Nei cda delle società quotate italiane del settore finanziario il 43,5% è donna. A rivelarlo è uno studio della società di consulenza EY che monitora semestralmente l’esperienza, la formazione e le competenze dei membri dei cda delle istituzioni finanziarie e assicurative comprese nell’Msci European Financials Index e di altri grandi intermediari finanziari.
Donne e Board, Italia seconda in Europa
Dalle prime evidenze emerse dall’EY European Financial Services Boardroom Monitor, l’Italia risulta oggi seconda soltanto alla Francia (46,6%) per quanto attiene alla rappresentanza femminile nei board. Seguono: Paesi Bassi (42,2%), Germania (39,7%) e Spagna (39,4%). Tuttavia, nel 2023 le nuove nomine femminili nei cda delle istituzioni finanziarie europee sono diminuite rispetto all’anno precedente: il 44% dei nuovi consiglieri sono donne, in calo rispetto al 51% del 2022. In un contesto sempre più dinamico e incerto, le aziende del settore dei servizi finanziari si sono avvalse delle nuove nomine per integrare competenze tecnologiche e di sostenibilità nei loro consigli di amministrazione. Dei consiglieri nominati in Italia nel 2023, il 36% ha esperienza in ambito tecnologico, rispetto al 19% dello scorso anno, mentre il 24% ha portato competenze in ambito Esg/sostenibilità.
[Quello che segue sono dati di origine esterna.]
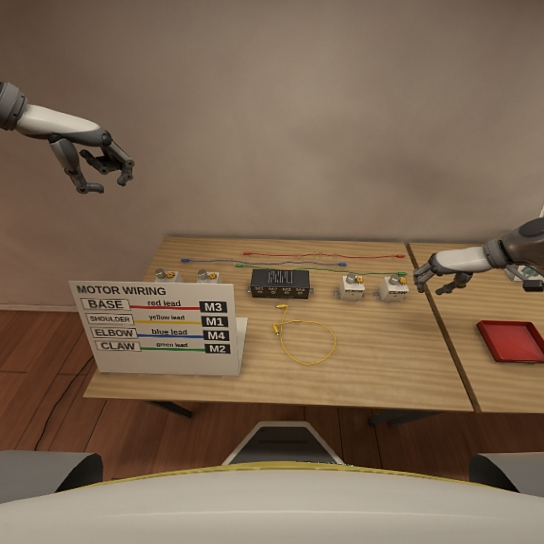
“L’analisi evidenzia una decisa crescita delle competenze dei consiglieri in ambito tecnologico, in linea con l’accelerazione riscontrata nel 2023 in termini di: digitalizzazione dell’industria finanziaria, enfasi sul monitoraggio dei rischi cyber e adozione dell’intelligenza artificiale in ambito finanziario – ha affermato Stefano Battista, Italy financial services market leader di EY – Questo trend, emerso con forza in Italia nell’anno appena trascorso, certamente troverà riscontro nella ormai prossima stagione dei rinnovi delle compagini consigliari nonché nell’attuazione di percorsi di training su temi tech al fine di mantenere le competenze dei consiglieri allineate a tali materie che, per loro natura, sono in costante e rapida evoluzione. Invece, il minor tasso di crescita delle donne nei board europei rispetto allo scorso anno deve essere letto alla luce dell’incremento occorso negli anni precedenti e al graduale raggiungimento della soglia del 40% dei posti di amministratore senza incarichi esecutivi occupati dalle donne, così come previsto dalla Women on Boards Directive da attuarsi entro il 2026. In Italia la vigente regolamentazione già prevede il rispetto di tale soglia e pertanto la vera sfida per il nostro Paese sarà ottenere percentuali simili anche per le figure apicali”.
“Da ultimo viene confermato come la qualità della governance sia un tema cardinale per gli investitori e i supervisor – ha aggiunto Luca Galli, business consulting leader, financial services di EY – Questi ultimi nel 2023 hanno vigilato non solo sulla composizione dei consigli, ma anche sull’effettivo funzionamento degli stessi, esaminando criticamente il ruolo del board nella definizione della strategia, nel monitoraggio della sua realizzazione e nel costante “challenge” svolto sull’operato del management”.